Carmen Muñoz
Finalista XXIV PREMIO INTERNACIONAL DE CUENTOS MAX AUB 2010)
Los ojos del coyote seguían el vuelo de las plumas de quetzal. Con mirada brillante se recreaba en el devenir de aquellas dagas incruentas que acuchillaban el viento en la tarde mejicana. La presa seguía poseída por la atávica danza, ofrenda tardía al Quinto Sol que moría un poco más cada día.
No tenía prisa, estaba condenada, y se divertía dejándole creer que era todavía un ser libre. Más tarde hincaría los colmillos sobre su cuello robándole el aliento, suavemente, haciéndole saber quién era desde entonces el amo de su vida. Cualquier gesto brusco, cualquier intento por zafarse apretaría el abrazo de sus mandíbulas, estrangulándola, pero aún había tiempo y a él le gustaba ser generoso con sus víctimas.

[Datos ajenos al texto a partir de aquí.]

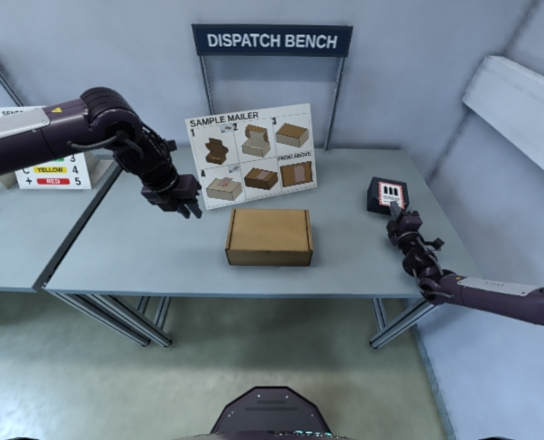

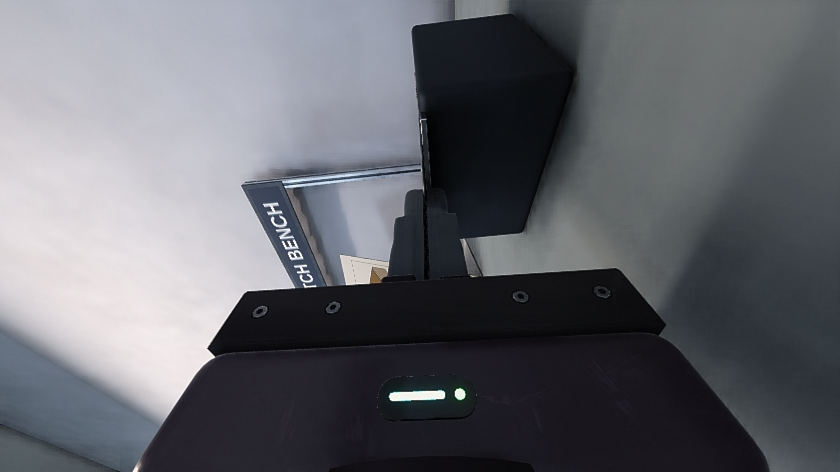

Los pies, protegidos por los cactli golpeaban el suelo en cada salto haciendo sonar las ajorcas alrededor de los tobillos. Sólo los encumbrados podían llevar esas sandalias de tiras de cuero, el resto de la población vivía descalza, parecía no dolerles los guijarros que se les clavaban en las plantas o, al menos, no se quejaban. Antes de comenzar la danza el guerrero se había despojado de su tilmatli, que llevaba sujeto al hombro y cuyos dibujos, entramados de oro y plata, indicaban su alta posición en el rango militar, era un pilli,, un héroe. Un rico pectoral oscilaba en cada envite de su pecho al compás de la música monótona, dura y repetitiva que llevaba al éxtasis. Sartales de caracolas y turquesas acorazaban sus músculos desnudos. No podía dejar de bailar. Los ricos brazaletes de sus brazos lo aferraban como grilletes a la alta posición que detentaba, la de los señores de aquella tierra. Su cabeza se estremecía debajo del penacho de plumas de aves raras como un arco iris enfebrecido. La sangre en sus venas recorría su cuerpo obligándole a sacudirse al dictado de la memoria de sus antepasados. El tiempo había detenido su loca carrera y parecía en suspenso hasta que el último golpe de timbal lo sacó del trance. El poderoso azteca volvió a ser un pobre campesino sin tierra.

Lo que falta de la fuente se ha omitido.